Student  l   Stephanie Dunlap
 University of Colorado Skaggs School of Pharmacy and Pharmaceutical Sciences, 2014
During the second semester of the third year of pharmacy school we began interprofessional IPPE practices. Although most worked with physicians, a few students had the opportunity to visit with the School of Dental Medicine.  
Through these IPPE visits we were able to work with students to help them become more familiar with medications that they frequently see in their patient population. One of the major points we covered was interviewing patients on their medications to determine the best course of treatment. For example, a patient who was on warfarin and dealing with addiction may present concerns with compliance or malnutrition, which would have an impact on their risk of bleeding. By reviewing how this drug was affected by food and its duration of action in the body we were able to prevent an adverse outcome.
We worked closely with the staff who taught us about reading X-rays, oral infectious disease, and provided knowledge of medication concerns experienced by dentists (such as osteonecrosis from bisphosphonates). We were able to see firsthand the effects of misuse of various drugs including anything from “meth mouth” to “aspirin burn.”
Overall, we found these experiences to be very valuable both for our learning and for the dental students. Continuing to collaborate between these two schools will help build interprofessional communications, serve as a tool to expand pharmacist relationships beyond strictly medical fields, and better integrate dentistry into the fold of healthcare providers.

Faculty  l  WES NUFFER
PharmD, BCPS, CDE | Assistant Professor | Assistant Director of Experiential Programs, University of Colorado Skaggs School of Pharmacy & Pharmaceutical Sciences | Department of Clinical Pharmacy
The integration of pharmacy students into other practices is important in their longitudinal experiential training. These students are in their 3rd year and are almost completely done with all the didactic learning. They are strong on skills and knowledge, and weaker on clinical experience.
This program challenges them to step into a different clinic environment with no other pharmacy representative there as their safety net. They need to represent the profession of pharmacy and begin to learn how they can complement other professions, as well as gain a better appreciation for other practitioners’ scope of practice.

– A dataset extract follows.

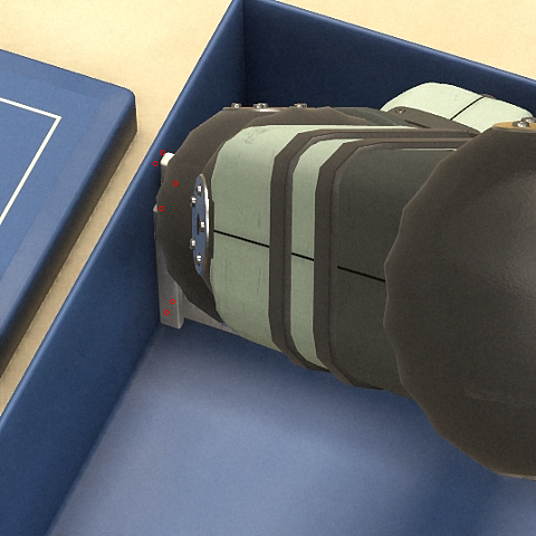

The integration of these students with dental medicine has been a tremendous learning experience for the pharmacy students. At first glance, students question just how much overlap there is between pharmacy and dentistry, only to discover a wealth of learning that can occur from the dental profession as well as teaching that the pharmacy students can provide to dental students.
Whether the pharmacy student is doing a medication profile review, screening for interactions, educating on drug allergies, or learning about concerns specific to the dental field (such as osteonecrosis from bisphosphonates), students quickly identify areas where they can contribute to the dental practice.
Students from both professions begin to recognize strengths that the other profession brings, and the collaboration is extremely valuable. This appreciation carries out into practice, where the pharmacist or dentist may rely on one another when providing comprehensive care to patients.